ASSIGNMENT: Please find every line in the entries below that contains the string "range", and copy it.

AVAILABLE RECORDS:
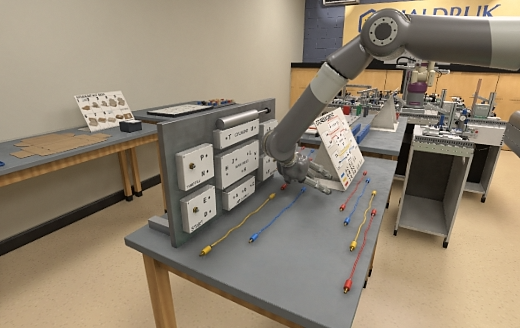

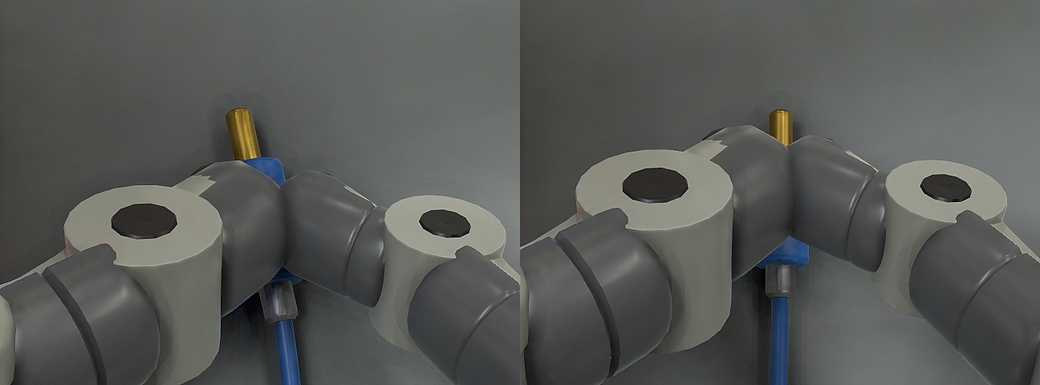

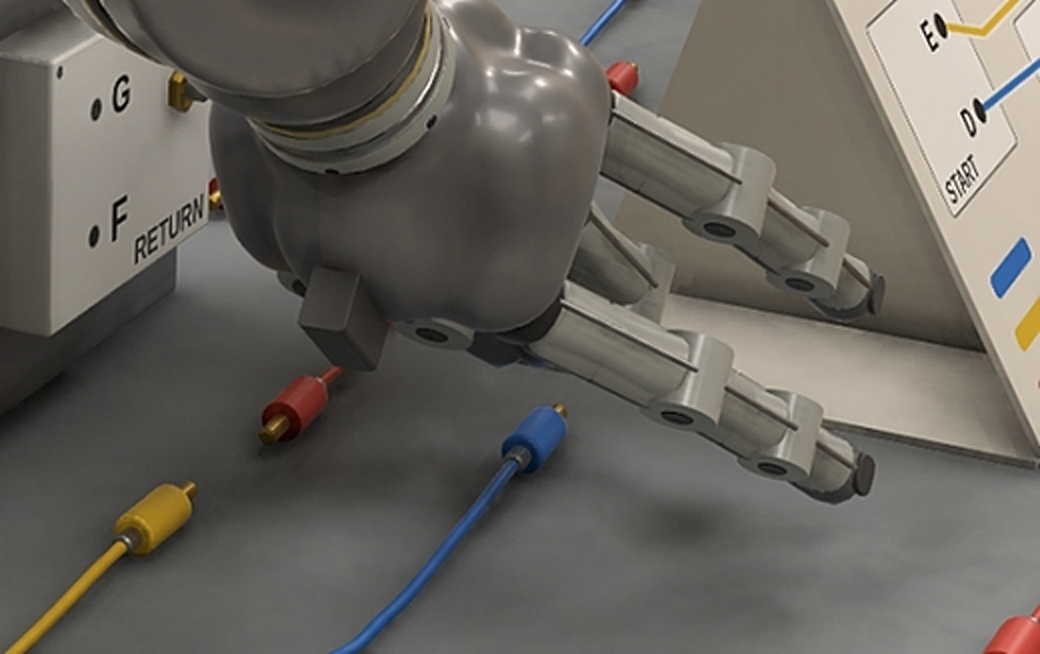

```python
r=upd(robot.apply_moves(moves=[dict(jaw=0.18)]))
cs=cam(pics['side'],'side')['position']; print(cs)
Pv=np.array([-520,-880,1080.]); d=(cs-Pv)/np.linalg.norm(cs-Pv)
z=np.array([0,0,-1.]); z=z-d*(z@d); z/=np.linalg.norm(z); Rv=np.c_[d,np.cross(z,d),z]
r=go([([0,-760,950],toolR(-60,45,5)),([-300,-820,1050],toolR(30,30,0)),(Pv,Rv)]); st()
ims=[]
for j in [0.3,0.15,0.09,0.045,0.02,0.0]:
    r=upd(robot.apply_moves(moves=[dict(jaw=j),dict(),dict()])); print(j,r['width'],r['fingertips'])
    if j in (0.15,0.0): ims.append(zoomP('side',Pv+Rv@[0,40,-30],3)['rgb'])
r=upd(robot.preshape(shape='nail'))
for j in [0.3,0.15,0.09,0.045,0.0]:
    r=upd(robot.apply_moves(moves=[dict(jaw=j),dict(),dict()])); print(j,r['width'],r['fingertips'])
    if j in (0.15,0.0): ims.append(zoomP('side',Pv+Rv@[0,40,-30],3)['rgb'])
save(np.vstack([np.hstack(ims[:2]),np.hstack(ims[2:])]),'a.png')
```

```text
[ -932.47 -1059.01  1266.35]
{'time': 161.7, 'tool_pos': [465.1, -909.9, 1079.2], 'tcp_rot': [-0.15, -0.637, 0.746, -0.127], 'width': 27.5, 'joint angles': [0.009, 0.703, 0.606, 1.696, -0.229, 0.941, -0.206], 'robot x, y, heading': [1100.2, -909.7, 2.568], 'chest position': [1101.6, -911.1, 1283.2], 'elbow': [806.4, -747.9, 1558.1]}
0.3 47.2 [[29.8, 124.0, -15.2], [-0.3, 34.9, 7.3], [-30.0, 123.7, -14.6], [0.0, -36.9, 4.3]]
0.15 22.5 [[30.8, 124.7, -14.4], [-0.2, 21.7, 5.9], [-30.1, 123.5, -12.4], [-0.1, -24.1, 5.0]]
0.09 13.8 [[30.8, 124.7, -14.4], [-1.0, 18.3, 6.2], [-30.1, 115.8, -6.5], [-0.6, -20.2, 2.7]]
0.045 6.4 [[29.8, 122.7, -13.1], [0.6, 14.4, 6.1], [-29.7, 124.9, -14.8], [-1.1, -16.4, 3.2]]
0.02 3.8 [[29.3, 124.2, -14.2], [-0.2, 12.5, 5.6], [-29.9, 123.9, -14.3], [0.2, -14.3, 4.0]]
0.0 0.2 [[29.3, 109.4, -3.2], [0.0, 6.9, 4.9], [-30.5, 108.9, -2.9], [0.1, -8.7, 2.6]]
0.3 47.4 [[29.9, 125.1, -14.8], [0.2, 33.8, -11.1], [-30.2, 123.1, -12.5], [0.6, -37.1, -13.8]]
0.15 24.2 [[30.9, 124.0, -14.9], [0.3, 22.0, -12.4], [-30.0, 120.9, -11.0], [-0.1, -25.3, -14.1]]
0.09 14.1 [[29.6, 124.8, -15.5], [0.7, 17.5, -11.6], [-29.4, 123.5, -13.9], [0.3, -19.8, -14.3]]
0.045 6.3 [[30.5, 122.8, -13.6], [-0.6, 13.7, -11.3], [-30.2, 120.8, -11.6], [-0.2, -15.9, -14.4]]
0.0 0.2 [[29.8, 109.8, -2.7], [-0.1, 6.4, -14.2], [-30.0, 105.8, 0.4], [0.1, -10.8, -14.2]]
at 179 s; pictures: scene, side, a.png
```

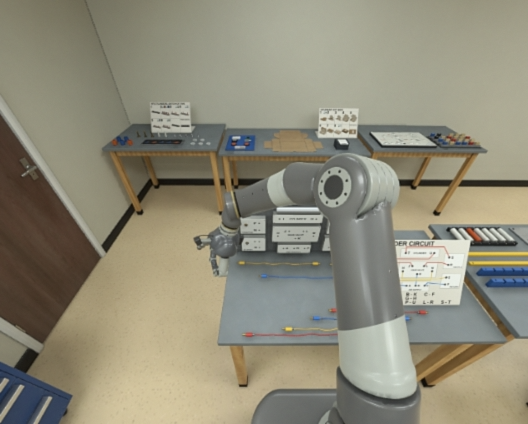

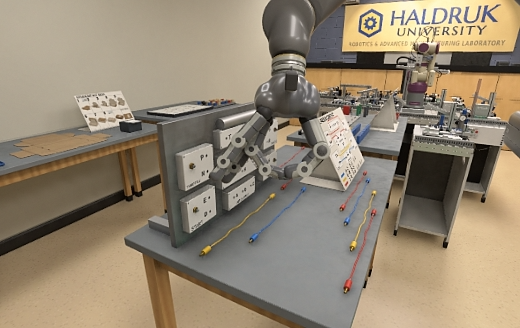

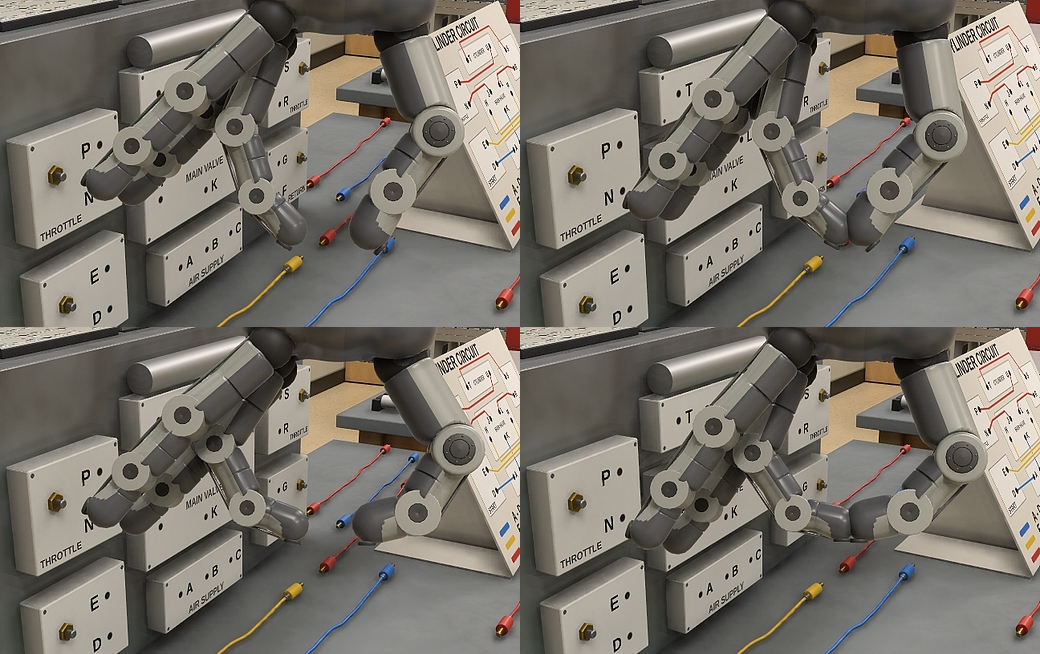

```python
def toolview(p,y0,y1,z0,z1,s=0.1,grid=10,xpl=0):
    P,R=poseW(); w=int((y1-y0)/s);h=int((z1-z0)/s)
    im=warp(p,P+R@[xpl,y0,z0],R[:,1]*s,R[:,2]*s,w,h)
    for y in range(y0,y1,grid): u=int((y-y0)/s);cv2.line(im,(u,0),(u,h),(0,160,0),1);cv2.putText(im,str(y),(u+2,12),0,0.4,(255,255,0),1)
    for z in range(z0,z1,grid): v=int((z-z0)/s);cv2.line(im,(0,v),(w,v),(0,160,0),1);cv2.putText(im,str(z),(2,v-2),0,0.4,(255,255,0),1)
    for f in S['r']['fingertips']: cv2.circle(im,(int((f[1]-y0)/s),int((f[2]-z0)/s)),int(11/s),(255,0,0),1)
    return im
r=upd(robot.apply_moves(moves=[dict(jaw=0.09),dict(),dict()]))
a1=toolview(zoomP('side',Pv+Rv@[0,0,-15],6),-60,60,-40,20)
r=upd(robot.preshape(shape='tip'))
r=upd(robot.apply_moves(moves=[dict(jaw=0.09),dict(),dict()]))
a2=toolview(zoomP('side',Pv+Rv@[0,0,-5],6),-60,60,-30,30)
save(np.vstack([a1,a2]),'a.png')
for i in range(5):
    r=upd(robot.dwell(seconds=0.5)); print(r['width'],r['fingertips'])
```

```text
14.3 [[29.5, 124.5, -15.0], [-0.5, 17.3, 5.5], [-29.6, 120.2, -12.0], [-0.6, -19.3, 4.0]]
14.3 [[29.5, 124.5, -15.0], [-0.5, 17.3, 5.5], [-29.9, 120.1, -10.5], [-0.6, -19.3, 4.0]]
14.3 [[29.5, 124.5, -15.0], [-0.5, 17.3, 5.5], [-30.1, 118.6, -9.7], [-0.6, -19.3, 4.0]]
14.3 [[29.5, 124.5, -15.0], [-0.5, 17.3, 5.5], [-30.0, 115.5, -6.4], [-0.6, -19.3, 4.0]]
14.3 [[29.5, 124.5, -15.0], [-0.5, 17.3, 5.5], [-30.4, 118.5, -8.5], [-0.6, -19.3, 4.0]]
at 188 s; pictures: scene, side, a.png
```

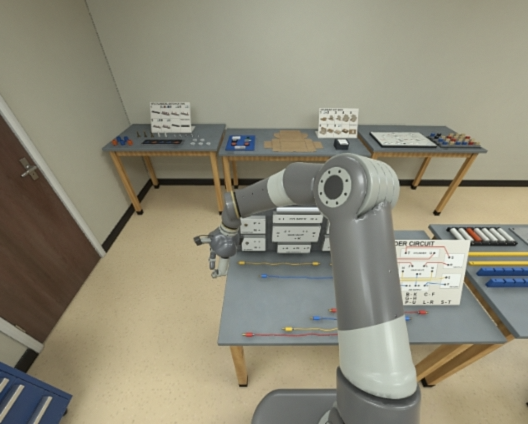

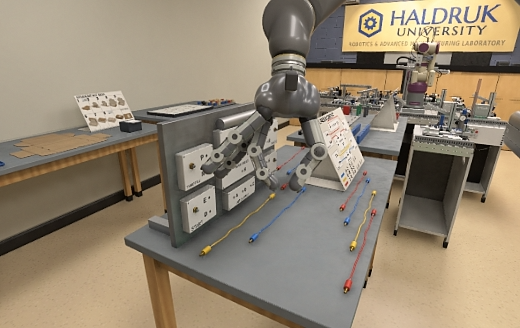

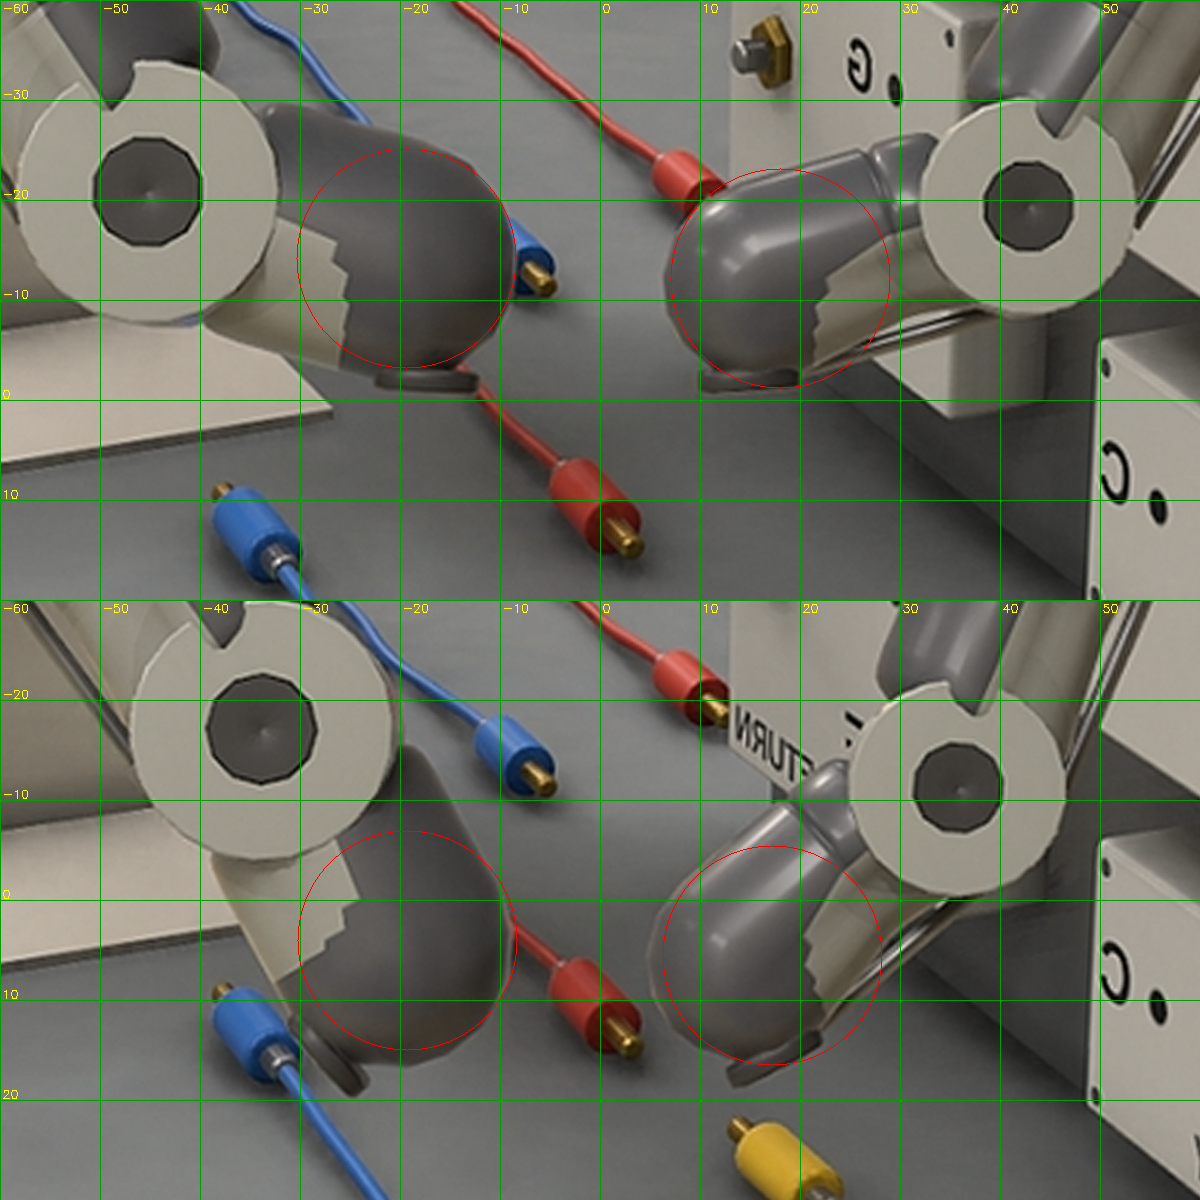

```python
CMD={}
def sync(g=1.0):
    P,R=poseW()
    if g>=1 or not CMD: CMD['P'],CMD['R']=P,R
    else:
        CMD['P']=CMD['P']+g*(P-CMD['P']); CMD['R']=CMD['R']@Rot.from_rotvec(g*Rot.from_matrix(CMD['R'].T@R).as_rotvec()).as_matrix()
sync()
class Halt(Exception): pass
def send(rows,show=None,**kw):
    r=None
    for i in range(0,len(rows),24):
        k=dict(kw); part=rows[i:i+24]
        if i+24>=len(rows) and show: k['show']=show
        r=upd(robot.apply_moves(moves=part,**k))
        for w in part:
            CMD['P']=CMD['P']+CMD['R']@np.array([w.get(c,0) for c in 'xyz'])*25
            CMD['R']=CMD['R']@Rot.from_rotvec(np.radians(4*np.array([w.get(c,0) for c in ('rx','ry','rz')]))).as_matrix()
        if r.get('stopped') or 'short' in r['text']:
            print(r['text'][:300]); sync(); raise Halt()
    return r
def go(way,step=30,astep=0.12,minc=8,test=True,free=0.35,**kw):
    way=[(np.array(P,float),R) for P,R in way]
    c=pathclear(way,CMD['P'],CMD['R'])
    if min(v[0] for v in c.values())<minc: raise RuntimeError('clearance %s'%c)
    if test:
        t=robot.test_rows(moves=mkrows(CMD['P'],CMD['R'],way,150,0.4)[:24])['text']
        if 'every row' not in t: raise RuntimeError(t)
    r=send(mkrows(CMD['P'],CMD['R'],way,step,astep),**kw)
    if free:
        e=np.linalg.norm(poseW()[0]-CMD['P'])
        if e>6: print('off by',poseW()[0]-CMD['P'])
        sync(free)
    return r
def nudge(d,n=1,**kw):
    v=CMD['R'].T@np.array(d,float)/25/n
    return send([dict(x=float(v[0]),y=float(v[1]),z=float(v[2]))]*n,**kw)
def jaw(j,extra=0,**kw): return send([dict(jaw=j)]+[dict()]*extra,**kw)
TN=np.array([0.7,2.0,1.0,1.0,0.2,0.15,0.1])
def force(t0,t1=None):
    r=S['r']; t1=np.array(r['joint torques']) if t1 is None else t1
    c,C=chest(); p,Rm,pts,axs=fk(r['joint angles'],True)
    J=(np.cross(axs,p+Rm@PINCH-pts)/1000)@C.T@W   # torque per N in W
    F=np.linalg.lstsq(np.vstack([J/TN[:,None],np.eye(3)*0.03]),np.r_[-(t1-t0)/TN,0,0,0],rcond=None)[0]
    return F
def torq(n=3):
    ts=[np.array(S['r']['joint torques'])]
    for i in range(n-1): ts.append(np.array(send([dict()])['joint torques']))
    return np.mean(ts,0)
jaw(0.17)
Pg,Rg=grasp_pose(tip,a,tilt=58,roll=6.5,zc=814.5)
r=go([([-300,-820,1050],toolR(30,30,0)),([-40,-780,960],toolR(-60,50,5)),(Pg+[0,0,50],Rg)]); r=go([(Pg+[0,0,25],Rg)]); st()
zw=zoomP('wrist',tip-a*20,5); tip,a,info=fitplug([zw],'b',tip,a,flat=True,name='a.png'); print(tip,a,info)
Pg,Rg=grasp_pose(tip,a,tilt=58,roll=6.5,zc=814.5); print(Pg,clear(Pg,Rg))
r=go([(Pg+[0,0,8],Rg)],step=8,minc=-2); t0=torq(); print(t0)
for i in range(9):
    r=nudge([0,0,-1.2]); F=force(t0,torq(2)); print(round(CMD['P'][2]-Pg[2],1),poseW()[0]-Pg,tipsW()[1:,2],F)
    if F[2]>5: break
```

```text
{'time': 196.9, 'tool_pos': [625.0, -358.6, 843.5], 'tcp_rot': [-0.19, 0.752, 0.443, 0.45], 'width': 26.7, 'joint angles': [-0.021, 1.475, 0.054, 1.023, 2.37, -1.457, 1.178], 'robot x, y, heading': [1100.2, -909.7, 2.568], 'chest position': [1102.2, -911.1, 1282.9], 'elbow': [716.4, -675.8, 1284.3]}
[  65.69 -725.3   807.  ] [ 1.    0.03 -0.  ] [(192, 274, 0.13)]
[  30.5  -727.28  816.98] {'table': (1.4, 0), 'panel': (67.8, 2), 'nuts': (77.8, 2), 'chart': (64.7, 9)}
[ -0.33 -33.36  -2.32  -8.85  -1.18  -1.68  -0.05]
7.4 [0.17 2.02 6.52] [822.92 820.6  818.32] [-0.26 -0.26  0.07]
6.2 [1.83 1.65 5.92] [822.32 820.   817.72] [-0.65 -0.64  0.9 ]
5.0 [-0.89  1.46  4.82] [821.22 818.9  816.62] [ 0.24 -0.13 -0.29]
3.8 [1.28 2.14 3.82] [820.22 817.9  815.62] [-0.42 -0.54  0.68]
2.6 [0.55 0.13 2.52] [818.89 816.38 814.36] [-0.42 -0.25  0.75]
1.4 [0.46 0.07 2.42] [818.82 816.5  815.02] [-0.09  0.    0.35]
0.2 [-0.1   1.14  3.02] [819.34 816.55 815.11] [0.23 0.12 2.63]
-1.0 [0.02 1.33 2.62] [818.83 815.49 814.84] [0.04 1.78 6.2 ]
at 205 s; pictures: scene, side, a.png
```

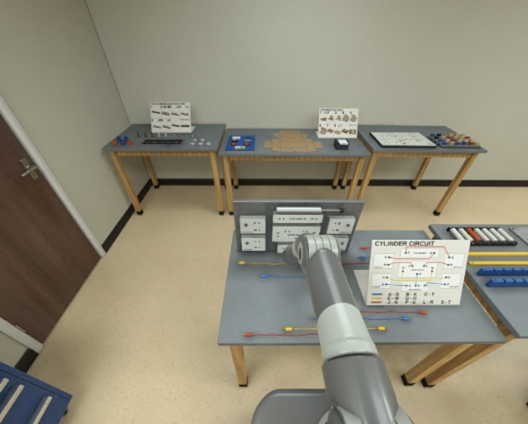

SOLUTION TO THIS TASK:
    for y in range(y0,y1,grid): u=int((y-y0)/s);cv2.line(im,(u,0),(u,h),(0,160,0),1);cv2.putText(im,str(y),(u+2,12),0,0.4,(255,255,0),1)
    for z in range(z0,z1,grid): v=int((z-z0)/s);cv2.line(im,(0,v),(w,v),(0,160,0),1);cv2.putText(im,str(z),(2,v-2),0,0.4,(255,255,0),1)
for i in range(5):
    for i in range(0,len(rows),24):
    for i in range(n-1): ts.append(np.array(send([dict()])['joint torques']))
for i in range(9):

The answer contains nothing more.